Collect from cases with suspected enteroviral infections only when stool is difficult to collect, as rectal swabs are inferior to stool.

Insert a sterile swab at least 3 cm deep into the anal orifice of an adult and rotate it to ensure collection of faeces. Place the swab in a bottle of VTM, break off the swab stick and screw cap the bottle firmly.

Blood

Viruses may be isolated from leucocytes and/or plasma so send unclotted blood.

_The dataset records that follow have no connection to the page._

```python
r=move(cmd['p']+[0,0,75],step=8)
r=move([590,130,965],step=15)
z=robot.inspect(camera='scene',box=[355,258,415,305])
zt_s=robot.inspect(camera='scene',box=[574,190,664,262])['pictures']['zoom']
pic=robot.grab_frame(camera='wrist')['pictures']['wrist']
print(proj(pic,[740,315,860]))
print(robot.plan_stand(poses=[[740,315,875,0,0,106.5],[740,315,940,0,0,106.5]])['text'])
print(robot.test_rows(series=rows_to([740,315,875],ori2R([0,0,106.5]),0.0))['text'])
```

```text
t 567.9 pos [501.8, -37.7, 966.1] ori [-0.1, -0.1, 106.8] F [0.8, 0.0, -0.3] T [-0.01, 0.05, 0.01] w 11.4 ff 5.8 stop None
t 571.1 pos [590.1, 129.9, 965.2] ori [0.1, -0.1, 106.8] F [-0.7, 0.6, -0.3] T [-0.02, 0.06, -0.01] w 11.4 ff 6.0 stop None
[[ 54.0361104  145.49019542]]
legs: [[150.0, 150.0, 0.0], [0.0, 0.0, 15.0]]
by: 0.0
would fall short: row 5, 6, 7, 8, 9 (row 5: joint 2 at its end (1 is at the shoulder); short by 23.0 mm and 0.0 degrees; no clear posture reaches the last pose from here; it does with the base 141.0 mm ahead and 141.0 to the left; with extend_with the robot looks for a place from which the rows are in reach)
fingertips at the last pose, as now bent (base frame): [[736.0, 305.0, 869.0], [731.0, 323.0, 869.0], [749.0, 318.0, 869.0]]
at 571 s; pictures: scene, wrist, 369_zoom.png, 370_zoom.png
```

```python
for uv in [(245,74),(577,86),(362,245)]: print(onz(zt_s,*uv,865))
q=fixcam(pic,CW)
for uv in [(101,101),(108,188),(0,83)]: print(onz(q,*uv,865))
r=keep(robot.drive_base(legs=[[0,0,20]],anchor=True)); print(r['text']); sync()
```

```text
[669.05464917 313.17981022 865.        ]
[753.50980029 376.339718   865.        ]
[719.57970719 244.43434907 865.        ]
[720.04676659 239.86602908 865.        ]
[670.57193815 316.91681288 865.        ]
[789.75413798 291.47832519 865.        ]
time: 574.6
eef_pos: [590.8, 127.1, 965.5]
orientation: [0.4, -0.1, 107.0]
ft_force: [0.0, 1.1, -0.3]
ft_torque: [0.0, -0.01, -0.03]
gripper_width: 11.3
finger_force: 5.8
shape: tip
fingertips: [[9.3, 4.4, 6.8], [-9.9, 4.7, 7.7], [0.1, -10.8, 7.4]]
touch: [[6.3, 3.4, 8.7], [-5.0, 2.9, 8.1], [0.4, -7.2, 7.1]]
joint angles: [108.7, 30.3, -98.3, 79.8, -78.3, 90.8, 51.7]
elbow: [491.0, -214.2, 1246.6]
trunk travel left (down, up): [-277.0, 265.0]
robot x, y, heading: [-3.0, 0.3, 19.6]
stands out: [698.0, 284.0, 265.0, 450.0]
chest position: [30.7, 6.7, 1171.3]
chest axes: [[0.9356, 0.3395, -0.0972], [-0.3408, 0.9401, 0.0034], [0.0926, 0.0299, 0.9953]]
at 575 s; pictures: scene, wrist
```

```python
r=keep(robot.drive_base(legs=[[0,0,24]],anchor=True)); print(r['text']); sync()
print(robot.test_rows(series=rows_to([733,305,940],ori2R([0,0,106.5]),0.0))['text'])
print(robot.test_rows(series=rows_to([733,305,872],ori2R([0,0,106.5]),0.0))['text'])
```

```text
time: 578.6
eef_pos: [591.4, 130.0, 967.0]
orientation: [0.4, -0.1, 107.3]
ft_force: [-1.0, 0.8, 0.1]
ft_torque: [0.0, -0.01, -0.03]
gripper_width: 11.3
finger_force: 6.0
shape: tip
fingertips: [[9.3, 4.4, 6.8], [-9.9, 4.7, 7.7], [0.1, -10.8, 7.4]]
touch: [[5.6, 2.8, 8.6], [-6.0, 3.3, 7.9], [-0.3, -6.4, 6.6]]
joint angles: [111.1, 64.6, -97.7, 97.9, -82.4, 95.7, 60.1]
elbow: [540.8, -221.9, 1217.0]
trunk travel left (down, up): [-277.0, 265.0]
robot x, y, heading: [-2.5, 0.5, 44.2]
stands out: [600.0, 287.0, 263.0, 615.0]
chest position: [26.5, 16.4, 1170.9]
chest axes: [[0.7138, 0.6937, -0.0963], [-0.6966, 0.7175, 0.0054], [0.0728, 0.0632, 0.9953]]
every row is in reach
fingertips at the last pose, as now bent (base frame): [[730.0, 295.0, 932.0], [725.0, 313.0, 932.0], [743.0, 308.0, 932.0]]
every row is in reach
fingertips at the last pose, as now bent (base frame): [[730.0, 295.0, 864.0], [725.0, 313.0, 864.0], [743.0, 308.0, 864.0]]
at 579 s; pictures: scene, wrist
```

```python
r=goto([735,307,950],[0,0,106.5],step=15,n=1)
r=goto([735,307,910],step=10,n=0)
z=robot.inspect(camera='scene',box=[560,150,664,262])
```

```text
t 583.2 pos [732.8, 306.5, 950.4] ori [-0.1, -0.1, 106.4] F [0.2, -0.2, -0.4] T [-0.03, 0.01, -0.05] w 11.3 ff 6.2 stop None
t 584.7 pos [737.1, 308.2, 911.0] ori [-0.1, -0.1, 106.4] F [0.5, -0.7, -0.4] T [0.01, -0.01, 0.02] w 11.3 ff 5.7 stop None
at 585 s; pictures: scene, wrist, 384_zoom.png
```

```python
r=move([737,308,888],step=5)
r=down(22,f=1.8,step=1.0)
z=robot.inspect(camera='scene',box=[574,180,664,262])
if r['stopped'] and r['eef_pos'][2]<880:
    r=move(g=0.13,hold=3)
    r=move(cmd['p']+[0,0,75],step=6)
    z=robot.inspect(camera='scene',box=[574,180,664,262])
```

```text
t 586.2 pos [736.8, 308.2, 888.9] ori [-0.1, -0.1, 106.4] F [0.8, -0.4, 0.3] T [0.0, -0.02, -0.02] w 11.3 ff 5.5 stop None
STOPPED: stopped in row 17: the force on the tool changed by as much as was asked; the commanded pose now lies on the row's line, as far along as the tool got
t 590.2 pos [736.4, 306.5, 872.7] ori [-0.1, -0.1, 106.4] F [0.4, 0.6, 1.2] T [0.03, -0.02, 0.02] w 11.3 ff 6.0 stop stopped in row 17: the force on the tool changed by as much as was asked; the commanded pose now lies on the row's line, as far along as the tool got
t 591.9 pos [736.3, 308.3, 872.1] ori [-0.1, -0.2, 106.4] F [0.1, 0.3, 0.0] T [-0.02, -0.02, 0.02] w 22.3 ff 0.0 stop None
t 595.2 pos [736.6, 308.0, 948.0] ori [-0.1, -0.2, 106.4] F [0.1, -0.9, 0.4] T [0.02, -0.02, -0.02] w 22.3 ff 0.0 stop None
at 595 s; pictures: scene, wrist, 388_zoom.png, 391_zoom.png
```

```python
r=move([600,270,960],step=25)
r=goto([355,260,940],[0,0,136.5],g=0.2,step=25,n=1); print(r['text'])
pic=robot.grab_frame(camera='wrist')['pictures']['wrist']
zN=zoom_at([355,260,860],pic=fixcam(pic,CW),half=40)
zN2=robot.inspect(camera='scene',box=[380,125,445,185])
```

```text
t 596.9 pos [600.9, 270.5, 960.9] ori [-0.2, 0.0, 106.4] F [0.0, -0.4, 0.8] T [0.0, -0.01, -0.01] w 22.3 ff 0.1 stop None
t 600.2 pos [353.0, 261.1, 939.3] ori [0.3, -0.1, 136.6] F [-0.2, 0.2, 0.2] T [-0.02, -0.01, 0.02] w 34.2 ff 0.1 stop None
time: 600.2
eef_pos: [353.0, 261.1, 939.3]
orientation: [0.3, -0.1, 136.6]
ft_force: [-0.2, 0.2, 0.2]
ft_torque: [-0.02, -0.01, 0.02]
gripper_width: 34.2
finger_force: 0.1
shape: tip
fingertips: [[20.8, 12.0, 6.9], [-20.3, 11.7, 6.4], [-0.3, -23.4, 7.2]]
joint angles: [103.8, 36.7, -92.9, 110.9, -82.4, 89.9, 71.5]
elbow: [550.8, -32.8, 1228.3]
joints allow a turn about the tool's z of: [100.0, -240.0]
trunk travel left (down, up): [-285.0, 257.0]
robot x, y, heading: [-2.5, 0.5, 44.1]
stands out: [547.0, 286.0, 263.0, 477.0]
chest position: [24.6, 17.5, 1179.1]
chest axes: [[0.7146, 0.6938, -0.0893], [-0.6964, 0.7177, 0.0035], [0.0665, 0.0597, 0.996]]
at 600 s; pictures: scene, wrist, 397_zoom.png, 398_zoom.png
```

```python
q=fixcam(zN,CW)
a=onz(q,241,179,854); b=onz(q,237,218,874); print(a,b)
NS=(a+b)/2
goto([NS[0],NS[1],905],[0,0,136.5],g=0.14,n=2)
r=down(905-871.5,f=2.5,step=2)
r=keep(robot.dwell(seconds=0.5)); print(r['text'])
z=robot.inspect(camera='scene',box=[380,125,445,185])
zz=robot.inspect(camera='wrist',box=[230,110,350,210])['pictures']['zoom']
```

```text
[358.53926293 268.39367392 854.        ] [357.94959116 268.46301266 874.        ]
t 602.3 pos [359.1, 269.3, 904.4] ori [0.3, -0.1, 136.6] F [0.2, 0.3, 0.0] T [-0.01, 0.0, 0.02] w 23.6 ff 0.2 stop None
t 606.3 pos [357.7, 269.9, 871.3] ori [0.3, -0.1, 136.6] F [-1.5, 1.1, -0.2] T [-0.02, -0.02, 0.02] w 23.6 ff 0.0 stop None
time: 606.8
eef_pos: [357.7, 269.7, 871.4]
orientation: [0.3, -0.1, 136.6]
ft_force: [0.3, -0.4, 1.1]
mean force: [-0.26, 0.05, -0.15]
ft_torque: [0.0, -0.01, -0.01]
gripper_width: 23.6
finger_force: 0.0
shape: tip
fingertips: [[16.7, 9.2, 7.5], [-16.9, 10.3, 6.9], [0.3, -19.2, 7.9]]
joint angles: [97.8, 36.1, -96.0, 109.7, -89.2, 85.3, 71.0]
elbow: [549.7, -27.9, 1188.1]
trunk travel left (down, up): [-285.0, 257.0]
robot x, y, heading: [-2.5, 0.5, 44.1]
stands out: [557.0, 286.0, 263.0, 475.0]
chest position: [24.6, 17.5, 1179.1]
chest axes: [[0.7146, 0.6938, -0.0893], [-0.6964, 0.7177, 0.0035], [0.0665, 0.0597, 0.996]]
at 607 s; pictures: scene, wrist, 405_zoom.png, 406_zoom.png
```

Collect 6 mL blood in EDTA tubes. EDTA is preferred to heparin as an anticoagulant because some viruses are inactivated by heparin.
Mix the sample gently to prevent clotting and lysis of cells.
Do not freeze the sample during transport as this will cause cell lysis.

CSF

Collect 1 – 2 mL CSF in a sterile bottle without VTM.

Effusions

Collect 3 – 4 mL of fluid in a sterile bottle without VTM.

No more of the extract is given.